Face ao exposto, e relativamente ao IVA, estando perante trabalhos de construção civil, sendo o adquirente da prestação de serviços um sujeito passivo com direito à dedução total ou parcial, será aplicável a regra da inversão do IVA pelo prestador.
Ou seja, será o adquirente do serviço de construção civil em questão se sujeito passivo de IVA do regime normal ou misto que terá de entregar o IVA da operação, devendo o fornecedor fazer a menção expressa no documento a emitir «IVA autoliquidação», sem indicar o valor do imposto.
Contabilisticamente, o adquirente do serviço movimentará a subconta apropriada da conta 2433 - «IVA – Liquidado», aquando da aquisição.

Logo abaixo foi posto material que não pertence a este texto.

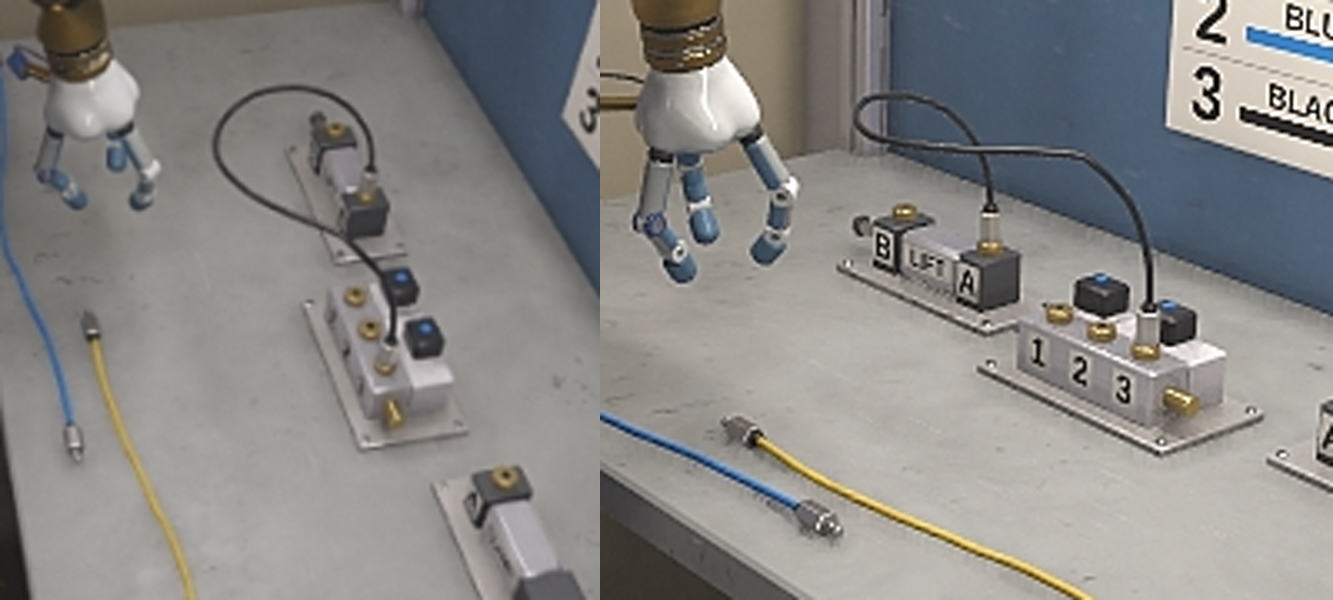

Tendo direito à dedução desse imposto suportado também irá fazer refletir em subconta da conta 2432 - «IVA – dedutível», o imposto que irá poder deduzir (se for o caso).
Importa referir que, se estivermos perante um sujeito passivo misto, a contabilização do imposto a entregar ao Estado afetará uma conta 2433 - IVA liquidado, por contrapartida da conta onde deva ser refletido o custo do serviço adquirido, quando o imposto não possa ser deduzido (ou respetiva conta de restituição do IVA, se aplicável).
Na declaração periódica de IVA, registará as operações e IVA liquidado nos campos 3 e 4 (se a taxa a aplicar for a taxa normal) ou nos campos 1 e 2 (taxa reduzida) e indicará, nos campos 20 a 24, o IVA que for dedutível (se for o caso), e no campo 102 do quadro 06-A a base tributável.
Neste sentido, entendemos que o procedimento que está a ser seguido está conforme os procedimentos definidos, não tendo conhecimento de uma forma de transmitir a informação da taxa, antecipadamente, aos serviços.
Não obstante, por forma a aferir essa possibilidade, aconselhamos a consulta dos serviços da AT, nomeadamente pela exposição da situação via e-balcão.